Codestral 2508 vs Gemini 2.5 Flash Lite
Gemini 2.5 Flash Lite is the better pick for general-purpose, multilingual, and persona-sensitive workloads — it wins 5 of 12 benchmarks in our testing and is substantially cheaper ($0.10/$0.40 vs $0.30/$0.90 per 1k tokens). Codestral 2508 is the practical choice when strict structured-output compliance matters (Codestral scores 5 vs 4 on structured_output) but it costs ~2.25× more.
mistral
Codestral 2508
Benchmark Scores
External Benchmarks
Pricing
Input
$0.300/MTok
Output
$0.900/MTok
modelpicker.net
Gemini 2.5 Flash Lite
Benchmark Scores
External Benchmarks
Pricing
Input
$0.100/MTok
Output
$0.400/MTok
modelpicker.net
Benchmark Analysis
Across our 12-test suite: • Gemini 2.5 Flash Lite wins 5 tests in our testing: strategic_analysis (3 vs 2), constrained_rewriting (4 vs 3), creative_problem_solving (3 vs 2), persona_consistency (5 vs 3), and multilingual (5 vs 4).
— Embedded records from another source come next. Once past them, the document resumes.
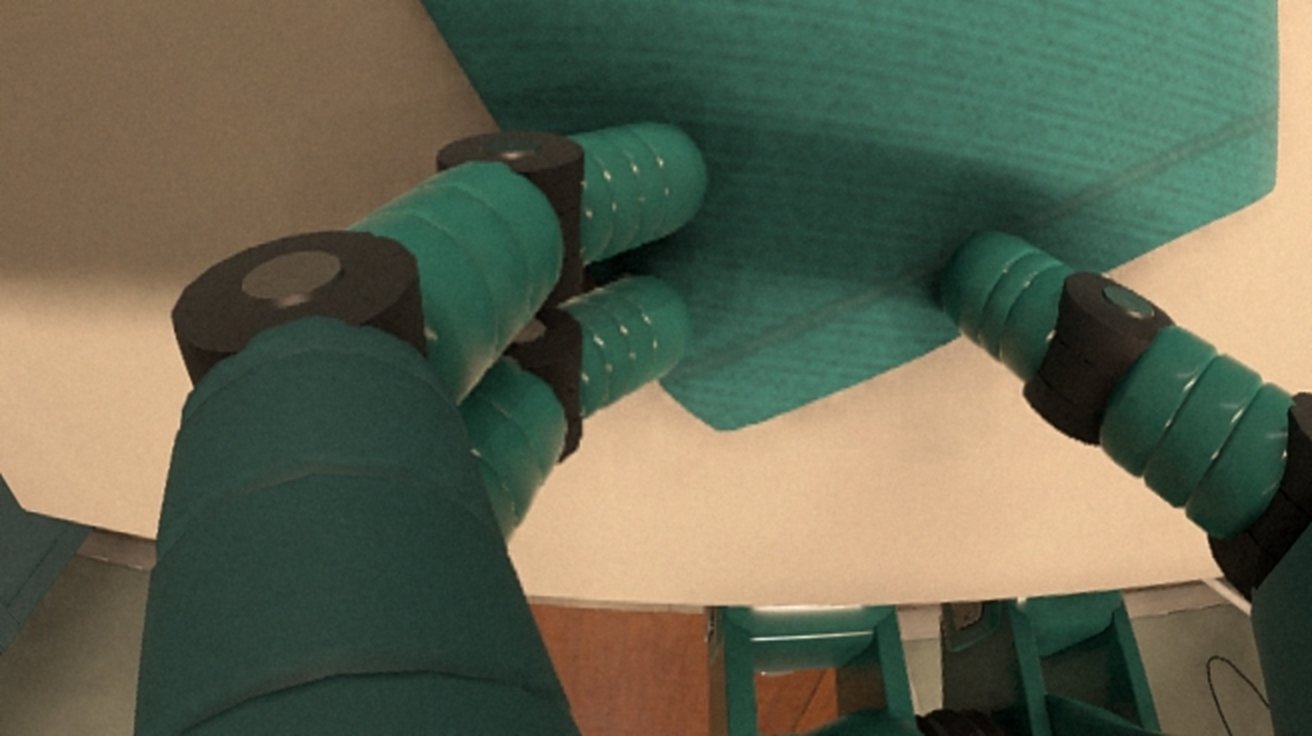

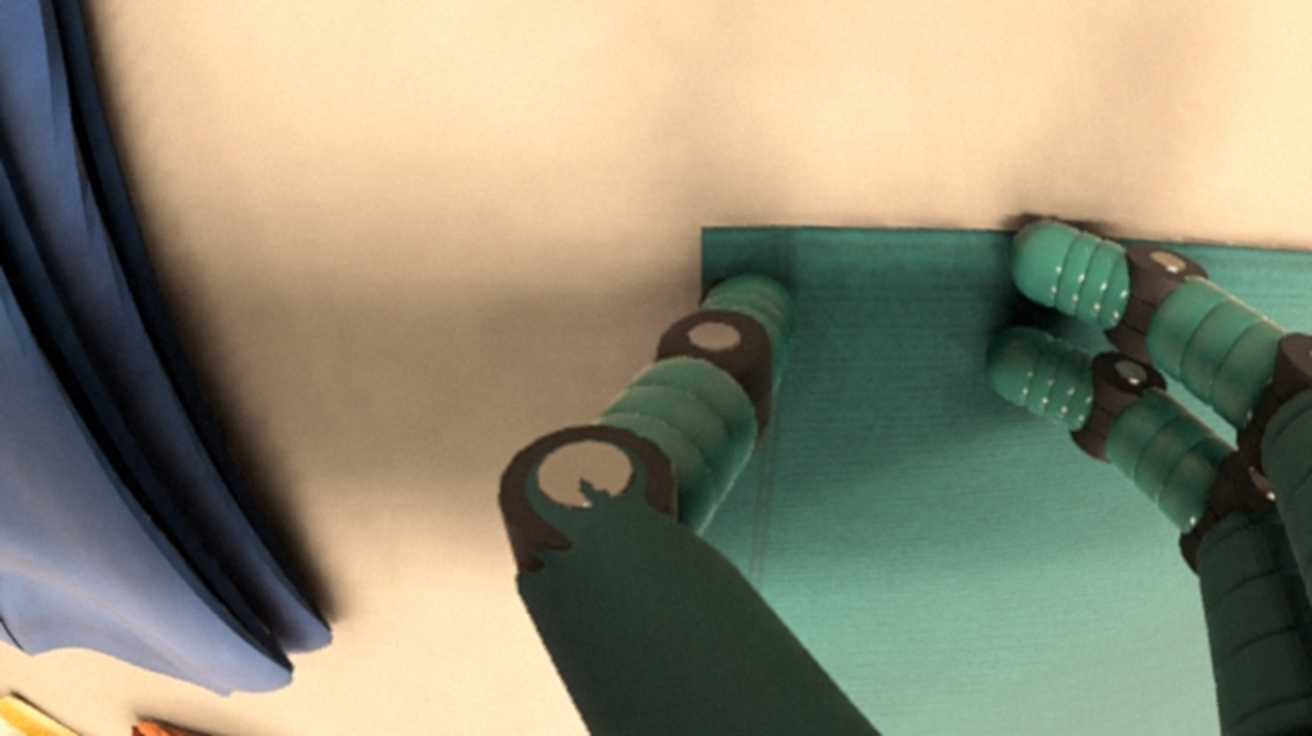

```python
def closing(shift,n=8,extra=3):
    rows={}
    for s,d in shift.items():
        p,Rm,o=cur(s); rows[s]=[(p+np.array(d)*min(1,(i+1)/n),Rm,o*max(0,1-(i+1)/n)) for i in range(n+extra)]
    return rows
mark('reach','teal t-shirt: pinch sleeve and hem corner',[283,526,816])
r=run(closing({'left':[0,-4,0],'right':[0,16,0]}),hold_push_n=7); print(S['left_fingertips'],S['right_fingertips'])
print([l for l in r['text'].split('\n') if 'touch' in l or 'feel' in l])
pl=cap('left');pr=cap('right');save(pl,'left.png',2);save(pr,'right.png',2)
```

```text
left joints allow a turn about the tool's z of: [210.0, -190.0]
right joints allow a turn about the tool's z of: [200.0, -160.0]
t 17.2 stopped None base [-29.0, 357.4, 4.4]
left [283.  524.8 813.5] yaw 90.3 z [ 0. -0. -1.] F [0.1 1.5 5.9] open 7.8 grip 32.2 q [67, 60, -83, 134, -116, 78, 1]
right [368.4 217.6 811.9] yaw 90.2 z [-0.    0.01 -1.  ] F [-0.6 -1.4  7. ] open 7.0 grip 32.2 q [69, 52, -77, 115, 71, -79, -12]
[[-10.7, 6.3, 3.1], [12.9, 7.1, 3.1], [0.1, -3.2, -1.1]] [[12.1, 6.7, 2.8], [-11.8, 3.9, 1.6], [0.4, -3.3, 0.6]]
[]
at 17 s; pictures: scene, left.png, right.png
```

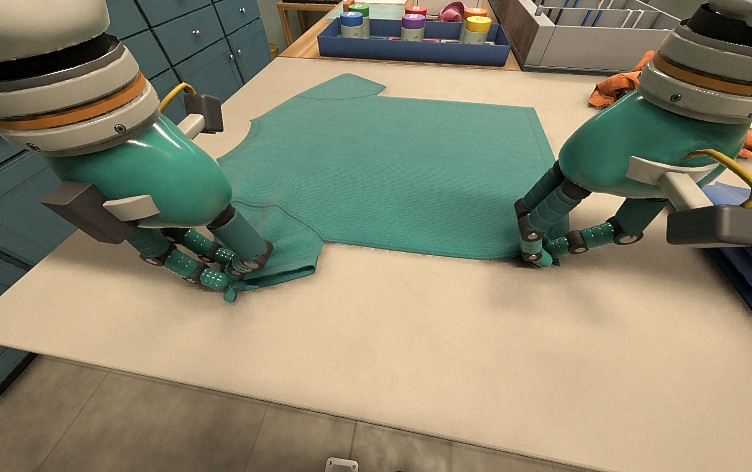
For example, Gemini’s constrained_rewriting ranks 6 of 53 (tied with 24 others), while Codestral ranks 31 of 53 — meaning Gemini is materially better for compression-under-limits tasks. • Codestral 2508 wins 1 test: structured_output (5 vs 4). Codestral’s structured_output is tied for 1st of 54 models, so it’s the safer bet when strict JSON/schema adherence is required. • Ties (no clear winner) in our testing: tool_calling (5 vs 5), faithfulness (5 vs 5), classification (3 vs 3), long_context (5 vs 5), safety_calibration (1 vs 1), and agentic_planning (4 vs 4). Notably both models score 5 on long_context (tied for 1st), so retrieval and >30K-token tasks are handled well by either. • Safety calibration is low for both (1) in our testing, so neither should be relied on as a primary safety filter. In short: Gemini is stronger on multilingual, persona, strategy and creative tasks; Codestral is the specialist for format-accurate structured outputs.
Pricing Analysis
Prices (per 1,000 tokens): Codestral 2508 input $0.30 / output $0.90; Gemini 2.5 Flash Lite input $0.10 / output $0.40. Using a simple 50/50 input-output split, monthly totals: • 1M tokens ≈ Codestral $600 vs Gemini $250. • 10M tokens ≈ Codestral $6,000 vs Gemini $2,500. • 100M tokens ≈ Codestral $60,000 vs Gemini $25,000. The priceRatio in the payload is 2.25, so Codestral costs ~2.25× more for the same token mix. Teams building high-volume products, LLM-powered pipelines, or low-margin apps should favor Gemini to cut running costs; teams that require near-perfect schema/JSON compliance should evaluate whether Codestral’s higher cost is justified by its structured_output advantage.
Real-World Cost Comparison
Bottom Line
Choose Codestral 2508 if: • You need top-ranked structured_output (5/5, tied for 1st) and schema/JSON compliance is mission-critical. • You prioritize low-latency, high-frequency coding workflows per the model description, and can accept ~2.25× higher token costs. Choose Gemini 2.5 Flash Lite if: • You want the best price-performance for general-purpose, multilingual, persona-driven, strategic, or creative tasks (Gemini wins 5 of 12 benchmarks in our testing). • You need multimodal input support or very large context windows (Gemini’s modality & 1,048,576 context). Gemini also substantially lowers operating costs at scale.
How We Test
We test every model against our 12-benchmark suite covering tool calling, agentic planning, creative problem solving, safety calibration, and more. Each test is scored 1–5 by an LLM judge. Read our full methodology.